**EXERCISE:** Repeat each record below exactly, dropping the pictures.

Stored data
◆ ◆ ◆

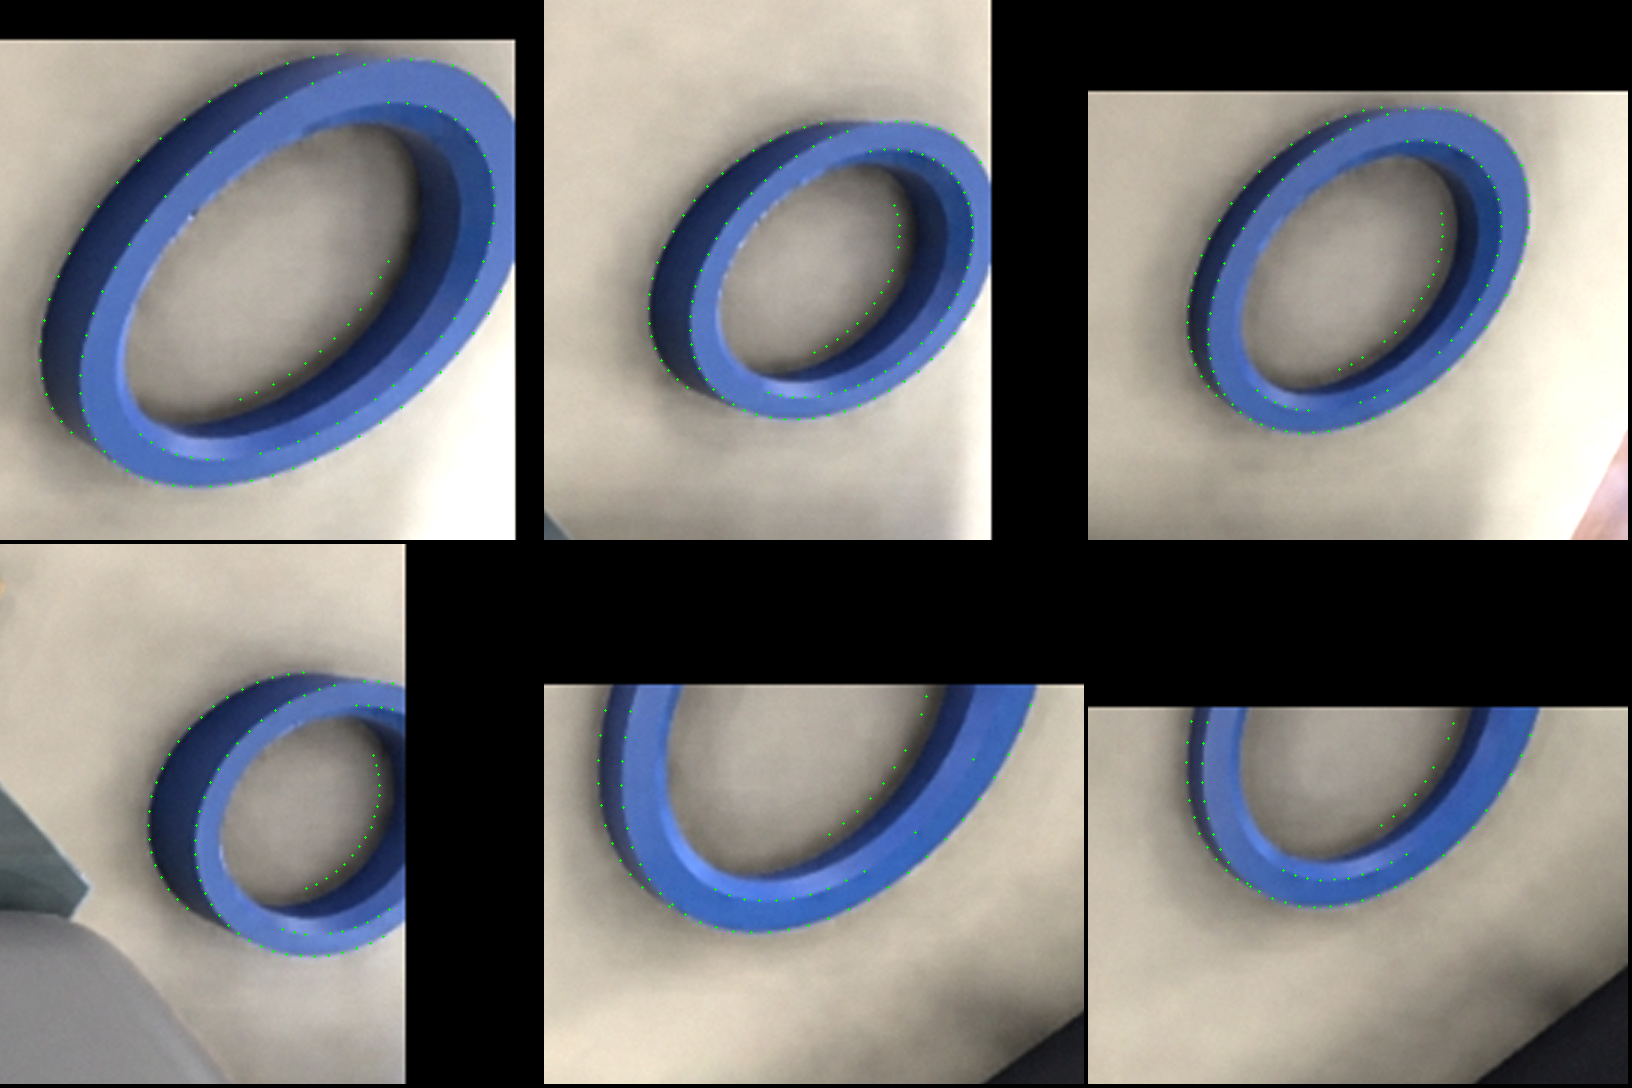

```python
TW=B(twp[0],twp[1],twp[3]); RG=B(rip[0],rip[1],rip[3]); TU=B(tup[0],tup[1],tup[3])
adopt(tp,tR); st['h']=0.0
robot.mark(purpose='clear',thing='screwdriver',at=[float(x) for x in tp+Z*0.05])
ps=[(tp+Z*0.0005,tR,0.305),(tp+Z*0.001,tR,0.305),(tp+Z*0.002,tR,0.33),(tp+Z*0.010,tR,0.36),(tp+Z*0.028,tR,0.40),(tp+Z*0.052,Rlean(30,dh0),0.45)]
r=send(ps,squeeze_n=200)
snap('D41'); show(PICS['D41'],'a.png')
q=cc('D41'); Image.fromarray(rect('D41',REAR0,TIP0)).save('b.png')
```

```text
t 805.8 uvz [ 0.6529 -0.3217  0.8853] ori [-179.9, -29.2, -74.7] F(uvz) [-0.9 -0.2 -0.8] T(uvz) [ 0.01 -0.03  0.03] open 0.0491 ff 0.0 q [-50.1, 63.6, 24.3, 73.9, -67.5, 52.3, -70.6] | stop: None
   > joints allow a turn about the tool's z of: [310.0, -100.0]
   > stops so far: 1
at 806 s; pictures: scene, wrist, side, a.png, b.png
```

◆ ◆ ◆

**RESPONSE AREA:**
```python
TW=B(twp[0],twp[1],twp[3]); RG=B(rip[0],rip[1],rip[3]); TU=B(tup[0],tup[1],tup[3])
adopt(tp,tR); st['h']=0.0
robot.mark(purpose='clear',thing='screwdriver',at=[float(x) for x in tp+Z*0.05])
ps=[(tp+Z*0.0005,tR,0.305),(tp+Z*0.001,tR,0.305),(tp+Z*0.002,tR,0.33),(tp+Z*0.010,tR,0.36),(tp+Z*0.028,tR,0.40),(tp+Z*0.052,Rlean(30,dh0),0.45)]
r=send(ps,squeeze_n=200)
snap('D41'); show(PICS['D41'],'a.png')
q=cc('D41'); Image.fromarray(rect('D41',REAR0,TIP0)).save('b.png')
```

```text
t 805.8 uvz [ 0.6529 -0.3217  0.8853] ori [-179.9, -29.2, -74.7] F(uvz) [-0.9 -0.2 -0.8] T(uvz) [ 0.01 -0.03  0.03] open 0.0491 ff 0.0 q [-50.1, 63.6, 24.3, 73.9, -67.5, 52.3, -70.6] | stop: None
   > joints allow a turn about the tool's z of: [310.0, -100.0]
   > stops so far: 1
at 806 s; pictures: scene, wrist, side, a.png, b.png
```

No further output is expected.